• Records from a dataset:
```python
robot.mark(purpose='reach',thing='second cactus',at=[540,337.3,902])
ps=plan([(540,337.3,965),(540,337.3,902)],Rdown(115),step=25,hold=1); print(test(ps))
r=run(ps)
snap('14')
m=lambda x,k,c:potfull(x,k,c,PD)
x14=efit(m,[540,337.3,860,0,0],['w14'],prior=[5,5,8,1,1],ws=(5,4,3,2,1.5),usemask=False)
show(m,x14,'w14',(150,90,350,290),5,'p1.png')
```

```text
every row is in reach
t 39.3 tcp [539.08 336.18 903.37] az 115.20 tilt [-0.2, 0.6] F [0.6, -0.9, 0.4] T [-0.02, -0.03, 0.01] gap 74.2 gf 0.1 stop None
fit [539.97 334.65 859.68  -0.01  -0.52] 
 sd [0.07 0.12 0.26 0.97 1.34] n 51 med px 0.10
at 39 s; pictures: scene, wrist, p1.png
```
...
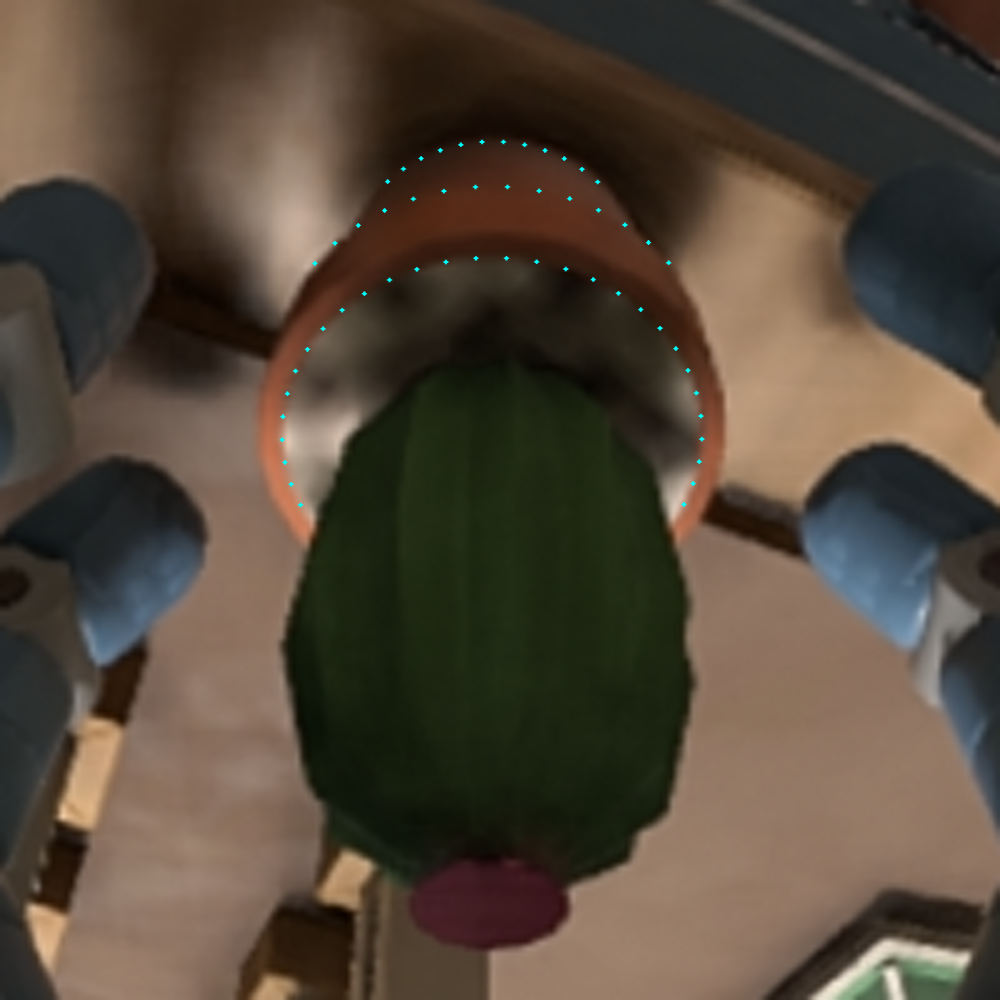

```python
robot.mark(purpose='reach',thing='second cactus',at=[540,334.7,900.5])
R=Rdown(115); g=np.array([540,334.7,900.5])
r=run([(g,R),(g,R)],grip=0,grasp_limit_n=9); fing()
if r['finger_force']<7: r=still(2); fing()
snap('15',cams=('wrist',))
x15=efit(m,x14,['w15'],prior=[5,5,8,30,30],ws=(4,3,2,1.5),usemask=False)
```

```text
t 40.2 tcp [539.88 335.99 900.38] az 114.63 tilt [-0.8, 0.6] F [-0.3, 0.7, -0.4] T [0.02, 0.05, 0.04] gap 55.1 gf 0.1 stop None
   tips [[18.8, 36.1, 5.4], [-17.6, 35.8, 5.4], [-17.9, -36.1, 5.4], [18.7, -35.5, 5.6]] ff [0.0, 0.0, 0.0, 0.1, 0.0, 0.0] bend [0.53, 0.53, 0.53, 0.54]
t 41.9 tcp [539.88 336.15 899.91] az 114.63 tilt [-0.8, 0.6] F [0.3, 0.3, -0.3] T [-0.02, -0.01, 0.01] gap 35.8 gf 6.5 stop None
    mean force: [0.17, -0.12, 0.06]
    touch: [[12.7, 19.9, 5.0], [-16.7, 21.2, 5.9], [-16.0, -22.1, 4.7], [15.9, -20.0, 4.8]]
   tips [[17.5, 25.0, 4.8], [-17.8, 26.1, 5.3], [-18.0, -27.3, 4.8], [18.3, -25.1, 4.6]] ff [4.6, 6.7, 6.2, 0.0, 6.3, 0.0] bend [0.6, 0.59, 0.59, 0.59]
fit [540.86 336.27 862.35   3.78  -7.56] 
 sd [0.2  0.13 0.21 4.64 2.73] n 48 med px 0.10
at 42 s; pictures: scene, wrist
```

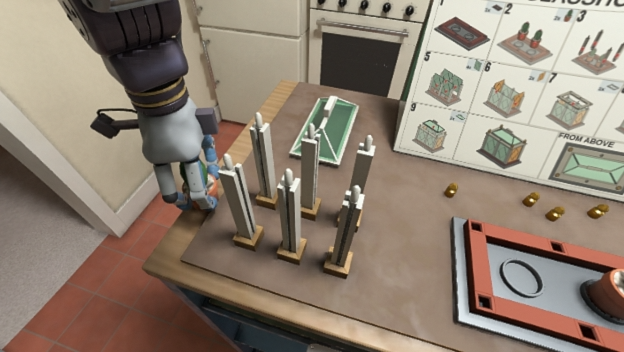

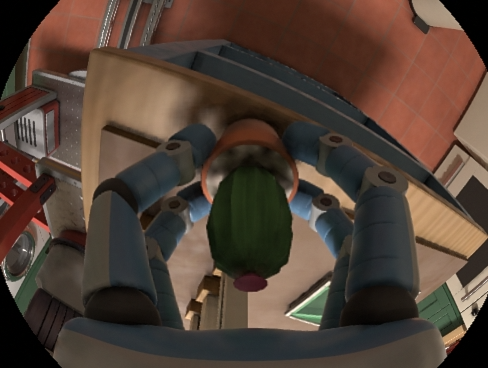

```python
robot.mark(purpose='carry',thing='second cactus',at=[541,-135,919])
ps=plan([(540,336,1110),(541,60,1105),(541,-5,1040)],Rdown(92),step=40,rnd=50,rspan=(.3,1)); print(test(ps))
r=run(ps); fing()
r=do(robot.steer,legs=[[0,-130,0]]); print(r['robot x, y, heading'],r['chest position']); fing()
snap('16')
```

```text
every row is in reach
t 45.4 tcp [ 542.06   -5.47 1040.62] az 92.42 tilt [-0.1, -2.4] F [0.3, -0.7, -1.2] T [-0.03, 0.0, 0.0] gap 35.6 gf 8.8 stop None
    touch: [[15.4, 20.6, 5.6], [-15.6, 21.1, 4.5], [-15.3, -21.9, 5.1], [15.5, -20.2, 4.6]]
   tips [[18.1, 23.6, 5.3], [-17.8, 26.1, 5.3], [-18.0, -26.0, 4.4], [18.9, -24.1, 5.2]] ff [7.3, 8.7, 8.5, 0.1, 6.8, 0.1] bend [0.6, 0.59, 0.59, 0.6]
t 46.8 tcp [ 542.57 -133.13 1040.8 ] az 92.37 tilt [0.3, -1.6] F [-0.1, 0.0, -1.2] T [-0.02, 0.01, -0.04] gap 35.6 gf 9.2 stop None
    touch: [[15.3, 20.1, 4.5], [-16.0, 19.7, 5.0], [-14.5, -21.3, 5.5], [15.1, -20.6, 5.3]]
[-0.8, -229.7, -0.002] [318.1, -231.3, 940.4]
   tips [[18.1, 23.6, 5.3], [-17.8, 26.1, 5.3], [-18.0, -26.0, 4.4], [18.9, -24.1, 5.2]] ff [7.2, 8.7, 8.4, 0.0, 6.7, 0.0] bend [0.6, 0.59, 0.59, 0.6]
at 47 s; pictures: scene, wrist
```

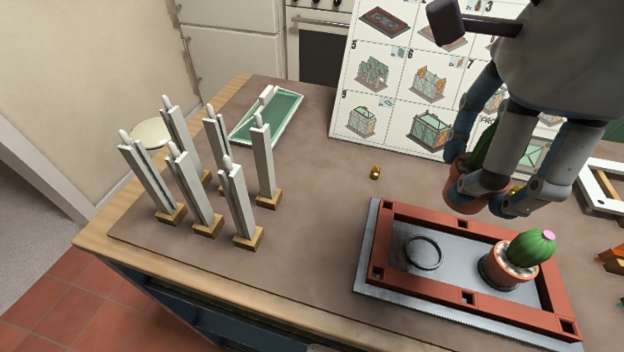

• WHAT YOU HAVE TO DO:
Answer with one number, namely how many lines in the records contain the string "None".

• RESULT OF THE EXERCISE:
5